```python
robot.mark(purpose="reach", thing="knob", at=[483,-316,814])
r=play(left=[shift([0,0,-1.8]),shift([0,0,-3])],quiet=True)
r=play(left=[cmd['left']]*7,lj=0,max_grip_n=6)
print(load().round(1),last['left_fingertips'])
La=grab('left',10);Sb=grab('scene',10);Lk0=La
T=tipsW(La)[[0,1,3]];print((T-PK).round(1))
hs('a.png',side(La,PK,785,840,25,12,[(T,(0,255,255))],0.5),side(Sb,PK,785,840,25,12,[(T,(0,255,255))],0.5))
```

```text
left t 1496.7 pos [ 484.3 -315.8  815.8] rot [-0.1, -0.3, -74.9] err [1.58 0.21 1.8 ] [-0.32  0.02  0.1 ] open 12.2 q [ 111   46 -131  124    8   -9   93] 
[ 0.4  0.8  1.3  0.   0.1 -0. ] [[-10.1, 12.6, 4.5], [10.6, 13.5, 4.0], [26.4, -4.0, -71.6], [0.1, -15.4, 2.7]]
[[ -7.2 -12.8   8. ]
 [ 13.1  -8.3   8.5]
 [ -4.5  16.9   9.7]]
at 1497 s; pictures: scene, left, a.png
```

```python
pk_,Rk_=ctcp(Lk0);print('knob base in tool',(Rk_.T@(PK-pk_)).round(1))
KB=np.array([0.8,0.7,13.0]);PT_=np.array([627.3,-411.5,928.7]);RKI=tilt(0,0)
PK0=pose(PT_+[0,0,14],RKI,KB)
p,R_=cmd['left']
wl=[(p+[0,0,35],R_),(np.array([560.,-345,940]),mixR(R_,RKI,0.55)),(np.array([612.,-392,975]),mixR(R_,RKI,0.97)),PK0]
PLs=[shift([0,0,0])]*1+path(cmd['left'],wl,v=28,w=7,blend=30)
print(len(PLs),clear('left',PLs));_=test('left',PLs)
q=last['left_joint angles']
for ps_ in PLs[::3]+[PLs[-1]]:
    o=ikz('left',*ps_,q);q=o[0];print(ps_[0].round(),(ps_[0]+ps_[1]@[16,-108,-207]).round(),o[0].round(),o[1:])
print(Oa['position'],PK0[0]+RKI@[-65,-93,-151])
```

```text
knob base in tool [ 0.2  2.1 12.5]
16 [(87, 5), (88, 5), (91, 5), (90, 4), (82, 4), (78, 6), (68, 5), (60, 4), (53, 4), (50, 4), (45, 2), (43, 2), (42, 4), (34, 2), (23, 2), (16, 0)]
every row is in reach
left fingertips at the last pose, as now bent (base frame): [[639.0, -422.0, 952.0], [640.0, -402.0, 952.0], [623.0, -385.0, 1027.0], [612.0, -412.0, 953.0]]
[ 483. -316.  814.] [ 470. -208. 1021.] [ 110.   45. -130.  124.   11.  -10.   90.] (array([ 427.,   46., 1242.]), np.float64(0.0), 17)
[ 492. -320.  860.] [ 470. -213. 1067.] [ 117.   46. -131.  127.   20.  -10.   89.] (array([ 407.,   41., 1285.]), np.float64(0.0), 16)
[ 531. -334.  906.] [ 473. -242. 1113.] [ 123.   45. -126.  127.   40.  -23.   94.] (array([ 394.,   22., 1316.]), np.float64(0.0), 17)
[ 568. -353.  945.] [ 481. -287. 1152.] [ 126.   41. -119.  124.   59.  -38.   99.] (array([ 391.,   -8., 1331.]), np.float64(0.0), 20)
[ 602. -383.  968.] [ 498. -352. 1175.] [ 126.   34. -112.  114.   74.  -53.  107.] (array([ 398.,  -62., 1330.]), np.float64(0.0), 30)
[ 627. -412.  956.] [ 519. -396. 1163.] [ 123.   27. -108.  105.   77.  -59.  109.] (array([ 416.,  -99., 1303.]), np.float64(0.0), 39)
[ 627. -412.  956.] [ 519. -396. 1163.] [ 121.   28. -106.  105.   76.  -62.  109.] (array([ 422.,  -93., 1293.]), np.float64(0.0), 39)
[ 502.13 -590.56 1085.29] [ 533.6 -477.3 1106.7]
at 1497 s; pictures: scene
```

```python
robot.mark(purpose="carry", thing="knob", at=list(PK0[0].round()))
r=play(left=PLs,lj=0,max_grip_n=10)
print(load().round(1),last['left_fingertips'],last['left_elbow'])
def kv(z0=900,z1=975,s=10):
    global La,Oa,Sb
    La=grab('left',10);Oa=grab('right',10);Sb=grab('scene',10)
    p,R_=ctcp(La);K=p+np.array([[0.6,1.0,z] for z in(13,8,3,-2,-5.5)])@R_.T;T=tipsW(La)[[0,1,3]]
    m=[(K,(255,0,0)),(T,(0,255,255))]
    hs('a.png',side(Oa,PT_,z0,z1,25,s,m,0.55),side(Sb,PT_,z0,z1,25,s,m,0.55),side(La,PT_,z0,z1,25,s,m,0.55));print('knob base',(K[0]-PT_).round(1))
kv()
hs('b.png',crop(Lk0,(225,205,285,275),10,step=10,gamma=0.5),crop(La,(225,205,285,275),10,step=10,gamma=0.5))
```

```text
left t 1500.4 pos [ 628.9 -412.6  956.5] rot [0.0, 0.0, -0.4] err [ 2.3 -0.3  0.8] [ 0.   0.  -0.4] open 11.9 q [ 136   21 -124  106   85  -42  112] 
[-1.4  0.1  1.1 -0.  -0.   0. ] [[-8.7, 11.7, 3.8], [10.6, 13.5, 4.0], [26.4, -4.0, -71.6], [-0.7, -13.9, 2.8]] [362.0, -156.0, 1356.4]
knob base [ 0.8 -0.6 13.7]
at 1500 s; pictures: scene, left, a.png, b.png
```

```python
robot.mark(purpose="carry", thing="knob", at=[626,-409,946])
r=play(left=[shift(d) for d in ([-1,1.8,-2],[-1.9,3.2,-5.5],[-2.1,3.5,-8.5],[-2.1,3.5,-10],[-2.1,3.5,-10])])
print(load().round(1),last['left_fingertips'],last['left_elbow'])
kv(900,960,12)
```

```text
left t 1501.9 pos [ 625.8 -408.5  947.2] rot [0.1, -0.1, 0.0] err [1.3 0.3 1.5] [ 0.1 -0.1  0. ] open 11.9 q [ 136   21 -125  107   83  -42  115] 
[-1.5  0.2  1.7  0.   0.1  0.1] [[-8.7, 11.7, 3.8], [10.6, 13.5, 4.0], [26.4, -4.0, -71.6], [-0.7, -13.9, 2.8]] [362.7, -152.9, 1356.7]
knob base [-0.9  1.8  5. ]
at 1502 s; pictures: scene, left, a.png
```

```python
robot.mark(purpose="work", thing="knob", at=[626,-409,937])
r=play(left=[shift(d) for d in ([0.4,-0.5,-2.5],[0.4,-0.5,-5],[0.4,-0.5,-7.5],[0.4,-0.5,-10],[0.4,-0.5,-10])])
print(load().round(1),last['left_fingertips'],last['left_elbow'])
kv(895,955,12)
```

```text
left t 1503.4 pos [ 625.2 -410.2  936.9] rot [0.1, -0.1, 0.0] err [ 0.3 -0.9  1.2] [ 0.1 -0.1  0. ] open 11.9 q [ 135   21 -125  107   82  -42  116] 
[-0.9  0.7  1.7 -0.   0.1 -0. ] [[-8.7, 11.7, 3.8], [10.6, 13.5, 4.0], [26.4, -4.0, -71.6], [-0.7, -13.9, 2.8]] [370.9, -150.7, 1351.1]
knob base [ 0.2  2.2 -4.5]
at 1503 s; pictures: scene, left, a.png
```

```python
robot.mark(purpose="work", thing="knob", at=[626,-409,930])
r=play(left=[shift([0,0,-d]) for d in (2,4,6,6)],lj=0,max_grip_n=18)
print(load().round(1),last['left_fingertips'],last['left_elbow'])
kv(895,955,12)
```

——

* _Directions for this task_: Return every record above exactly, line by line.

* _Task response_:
```python
robot.mark(purpose="reach", thing="knob", at=[483,-316,814])
r=play(left=[shift([0,0,-1.8]),shift([0,0,-3])],quiet=True)
r=play(left=[cmd['left']]*7,lj=0,max_grip_n=6)
print(load().round(1),last['left_fingertips'])
La=grab('left',10);Sb=grab('scene',10);Lk0=La
T=tipsW(La)[[0,1,3]];print((T-PK).round(1))
hs('a.png',side(La,PK,785,840,25,12,[(T,(0,255,255))],0.5),side(Sb,PK,785,840,25,12,[(T,(0,255,255))],0.5))
```

```text
left t 1496.7 pos [ 484.3 -315.8  815.8] rot [-0.1, -0.3, -74.9] err [1.58 0.21 1.8 ] [-0.32  0.02  0.1 ] open 12.2 q [ 111   46 -131  124    8   -9   93] 
[ 0.4  0.8  1.3  0.   0.1 -0. ] [[-10.1, 12.6, 4.5], [10.6, 13.5, 4.0], [26.4, -4.0, -71.6], [0.1, -15.4, 2.7]]
[[ -7.2 -12.8   8. ]
 [ 13.1  -8.3   8.5]
 [ -4.5  16.9   9.7]]
at 1497 s; pictures: scene, left, a.png
```

```python
pk_,Rk_=ctcp(Lk0);print('knob base in tool',(Rk_.T@(PK-pk_)).round(1))
KB=np.array([0.8,0.7,13.0]);PT_=np.array([627.3,-411.5,928.7]);RKI=tilt(0,0)
PK0=pose(PT_+[0,0,14],RKI,KB)
p,R_=cmd['left']
wl=[(p+[0,0,35],R_),(np.array([560.,-345,940]),mixR(R_,RKI,0.55)),(np.array([612.,-392,975]),mixR(R_,RKI,0.97)),PK0]
PLs=[shift([0,0,0])]*1+path(cmd['left'],wl,v=28,w=7,blend=30)
print(len(PLs),clear('left',PLs));_=test('left',PLs)
q=last['left_joint angles']
for ps_ in PLs[::3]+[PLs[-1]]:
    o=ikz('left',*ps_,q);q=o[0];print(ps_[0].round(),(ps_[0]+ps_[1]@[16,-108,-207]).round(),o[0].round(),o[1:])
print(Oa['position'],PK0[0]+RKI@[-65,-93,-151])
```

```text
knob base in tool [ 0.2  2.1 12.5]
16 [(87, 5), (88, 5), (91, 5), (90, 4), (82, 4), (78, 6), (68, 5), (60, 4), (53, 4), (50, 4), (45, 2), (43, 2), (42, 4), (34, 2), (23, 2), (16, 0)]
every row is in reach
left fingertips at the last pose, as now bent (base frame): [[639.0, -422.0, 952.0], [640.0, -402.0, 952.0], [623.0, -385.0, 1027.0], [612.0, -412.0, 953.0]]
[ 483. -316.  814.] [ 470. -208. 1021.] [ 110.   45. -130.  124.   11.  -10.   90.] (array([ 427.,   46., 1242.]), np.float64(0.0), 17)
[ 492. -320.  860.] [ 470. -213. 1067.] [ 117.   46. -131.  127.   20.  -10.   89.] (array([ 407.,   41., 1285.]), np.float64(0.0), 16)
[ 531. -334.  906.] [ 473. -242. 1113.] [ 123.   45. -126.  127.   40.  -23.   94.] (array([ 394.,   22., 1316.]), np.float64(0.0), 17)
[ 568. -353.  945.] [ 481. -287. 1152.] [ 126.   41. -119.  124.   59.  -38.   99.] (array([ 391.,   -8., 1331.]), np.float64(0.0), 20)
[ 602. -383.  968.] [ 498. -352. 1175.] [ 126.   34. -112.  114.   74.  -53.  107.] (array([ 398.,  -62., 1330.]), np.float64(0.0), 30)
[ 627. -412.  956.] [ 519. -396. 1163.] [ 123.   27. -108.  105.   77.  -59.  109.] (array([ 416.,  -99., 1303.]), np.float64(0.0), 39)
[ 627. -412.  956.] [ 519. -396. 1163.] [ 121.   28. -106.  105.   76.  -62.  109.] (array([ 422.,  -93., 1293.]), np.float64(0.0), 39)
[ 502.13 -590.56 1085.29] [ 533.6 -477.3 1106.7]
at 1497 s; pictures: scene
```

```python
robot.mark(purpose="carry", thing="knob", at=list(PK0[0].round()))
r=play(left=PLs,lj=0,max_grip_n=10)
print(load().round(1),last['left_fingertips'],last['left_elbow'])
def kv(z0=900,z1=975,s=10):
    global La,Oa,Sb
    La=grab('left',10);Oa=grab('right',10);Sb=grab('scene',10)
    p,R_=ctcp(La);K=p+np.array([[0.6,1.0,z] for z in(13,8,3,-2,-5.5)])@R_.T;T=tipsW(La)[[0,1,3]]
    m=[(K,(255,0,0)),(T,(0,255,255))]
    hs('a.png',side(Oa,PT_,z0,z1,25,s,m,0.55),side(Sb,PT_,z0,z1,25,s,m,0.55),side(La,PT_,z0,z1,25,s,m,0.55));print('knob base',(K[0]-PT_).round(1))
kv()
hs('b.png',crop(Lk0,(225,205,285,275),10,step=10,gamma=0.5),crop(La,(225,205,285,275),10,step=10,gamma=0.5))
```

```text
left t 1500.4 pos [ 628.9 -412.6  956.5] rot [0.0, 0.0, -0.4] err [ 2.3 -0.3  0.8] [ 0.   0.  -0.4] open 11.9 q [ 136   21 -124  106   85  -42  112] 
[-1.4  0.1  1.1 -0.  -0.   0. ] [[-8.7, 11.7, 3.8], [10.6, 13.5, 4.0], [26.4, -4.0, -71.6], [-0.7, -13.9, 2.8]] [362.0, -156.0, 1356.4]
knob base [ 0.8 -0.6 13.7]
at 1500 s; pictures: scene, left, a.png, b.png
```

```python
robot.mark(purpose="carry", thing="knob", at=[626,-409,946])
r=play(left=[shift(d) for d in ([-1,1.8,-2],[-1.9,3.2,-5.5],[-2.1,3.5,-8.5],[-2.1,3.5,-10],[-2.1,3.5,-10])])
print(load().round(1),last['left_fingertips'],last['left_elbow'])
kv(900,960,12)
```

```text
left t 1501.9 pos [ 625.8 -408.5  947.2] rot [0.1, -0.1, 0.0] err [1.3 0.3 1.5] [ 0.1 -0.1  0. ] open 11.9 q [ 136   21 -125  107   83  -42  115] 
[-1.5  0.2  1.7  0.   0.1  0.1] [[-8.7, 11.7, 3.8], [10.6, 13.5, 4.0], [26.4, -4.0, -71.6], [-0.7, -13.9, 2.8]] [362.7, -152.9, 1356.7]
knob base [-0.9  1.8  5. ]
at 1502 s; pictures: scene, left, a.png
```

```python
robot.mark(purpose="work", thing="knob", at=[626,-409,937])
r=play(left=[shift(d) for d in ([0.4,-0.5,-2.5],[0.4,-0.5,-5],[0.4,-0.5,-7.5],[0.4,-0.5,-10],[0.4,-0.5,-10])])
print(load().round(1),last['left_fingertips'],last['left_elbow'])
kv(895,955,12)
```

```text
left t 1503.4 pos [ 625.2 -410.2  936.9] rot [0.1, -0.1, 0.0] err [ 0.3 -0.9  1.2] [ 0.1 -0.1  0. ] open 11.9 q [ 135   21 -125  107   82  -42  116] 
[-0.9  0.7  1.7 -0.   0.1 -0. ] [[-8.7, 11.7, 3.8], [10.6, 13.5, 4.0], [26.4, -4.0, -71.6], [-0.7, -13.9, 2.8]] [370.9, -150.7, 1351.1]
knob base [ 0.2  2.2 -4.5]
at 1503 s; pictures: scene, left, a.png
```

```python
robot.mark(purpose="work", thing="knob", at=[626,-409,930])
r=play(left=[shift([0,0,-d]) for d in (2,4,6,6)],lj=0,max_grip_n=18)
print(load().round(1),last['left_fingertips'],last['left_elbow'])
kv(895,955,12)
```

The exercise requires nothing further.